Arrivé au Mans, vers 18H15,un panneau : « j’emmerde vos Iphones » est sur les grilles.
Alors des gens viennent photographier la scène, avec ...leur Iphone.

Comme à chacun de ses concerts, le public est multi-générationnel, on retrouve des vieux fous qui osent espérer un monde meilleur et des jeunes cons qui verront peut-être un jour le printemps venir.
L’ambiance reste bon enfant, même si certains semblent déjà fortement alcoolisés,dont un qui se reconnaitra sûrement s'il s'en rappelle.
L’ouverture des portes se fait vers 19h30, alors que les balances viennent tout juste de se terminer. Le concert ne commencera pas à 20h, c’est pratiquement impossible.

Ce soir je serai privilégié, un badge me laissera le droit de faire des photographies comme je le souhaite (ou presque). Je vais pouvoir réécrire le concert non pas en mots, mais avec mes yeux, en Noir et Blanc.

Les quarts d’heure passent,il n'est pas là mais les rumeurs le précèdent.
Quelqu’un vient me voir : « c'est vous le journaliste qui avez balancé la rumeur ? »
Ah non mon petit monsieur, je ne mange pas de ce pain là et si le concert ne commence qu’à 22h c’est qu’il aura ses raisons que je ne veux même pas connaître.
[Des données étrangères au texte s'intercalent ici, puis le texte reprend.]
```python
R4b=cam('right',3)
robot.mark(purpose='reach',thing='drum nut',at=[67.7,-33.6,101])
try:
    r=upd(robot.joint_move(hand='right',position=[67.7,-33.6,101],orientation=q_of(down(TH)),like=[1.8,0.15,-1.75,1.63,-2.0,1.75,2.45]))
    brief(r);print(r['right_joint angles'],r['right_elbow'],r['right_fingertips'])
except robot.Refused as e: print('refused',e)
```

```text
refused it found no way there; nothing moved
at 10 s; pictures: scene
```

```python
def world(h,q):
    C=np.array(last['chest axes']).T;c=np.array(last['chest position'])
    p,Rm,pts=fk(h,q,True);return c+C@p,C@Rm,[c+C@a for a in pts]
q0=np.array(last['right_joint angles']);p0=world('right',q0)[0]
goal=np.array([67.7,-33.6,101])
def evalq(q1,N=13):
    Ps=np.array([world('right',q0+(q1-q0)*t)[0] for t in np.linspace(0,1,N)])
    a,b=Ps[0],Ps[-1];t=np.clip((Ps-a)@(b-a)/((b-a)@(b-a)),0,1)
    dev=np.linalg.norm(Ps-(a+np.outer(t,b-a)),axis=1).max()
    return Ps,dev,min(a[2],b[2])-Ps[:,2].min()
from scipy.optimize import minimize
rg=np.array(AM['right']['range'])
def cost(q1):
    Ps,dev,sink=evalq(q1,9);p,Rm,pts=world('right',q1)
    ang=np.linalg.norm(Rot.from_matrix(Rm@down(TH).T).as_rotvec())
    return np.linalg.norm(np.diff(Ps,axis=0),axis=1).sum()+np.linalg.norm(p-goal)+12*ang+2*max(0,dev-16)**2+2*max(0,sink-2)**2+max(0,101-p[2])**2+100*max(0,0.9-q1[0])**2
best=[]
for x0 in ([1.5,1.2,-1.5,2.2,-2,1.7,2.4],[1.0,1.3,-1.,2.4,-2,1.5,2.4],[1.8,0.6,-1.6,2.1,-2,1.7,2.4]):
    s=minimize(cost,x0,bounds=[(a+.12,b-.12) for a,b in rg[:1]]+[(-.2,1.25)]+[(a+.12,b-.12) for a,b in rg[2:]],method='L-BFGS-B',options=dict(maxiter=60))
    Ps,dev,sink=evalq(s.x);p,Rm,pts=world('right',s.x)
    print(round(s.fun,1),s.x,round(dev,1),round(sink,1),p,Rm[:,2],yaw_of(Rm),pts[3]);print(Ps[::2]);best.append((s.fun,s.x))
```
Je passe derrière les barrières et je vais sonder les trois journaleux locaux.
Je me rends vite compte qu'ils ne connaissent pas l'animal. Et puisqu’ils grognent en voyant les aiguilles de l'horloge tourner, je leur réponds que c'est un artiste libre, et qu’il est libre de faire ce qu'il veut.

Le public, quant à lui, attend sagement l'heure, son heure, l'heure qu'il aura choisi, lui.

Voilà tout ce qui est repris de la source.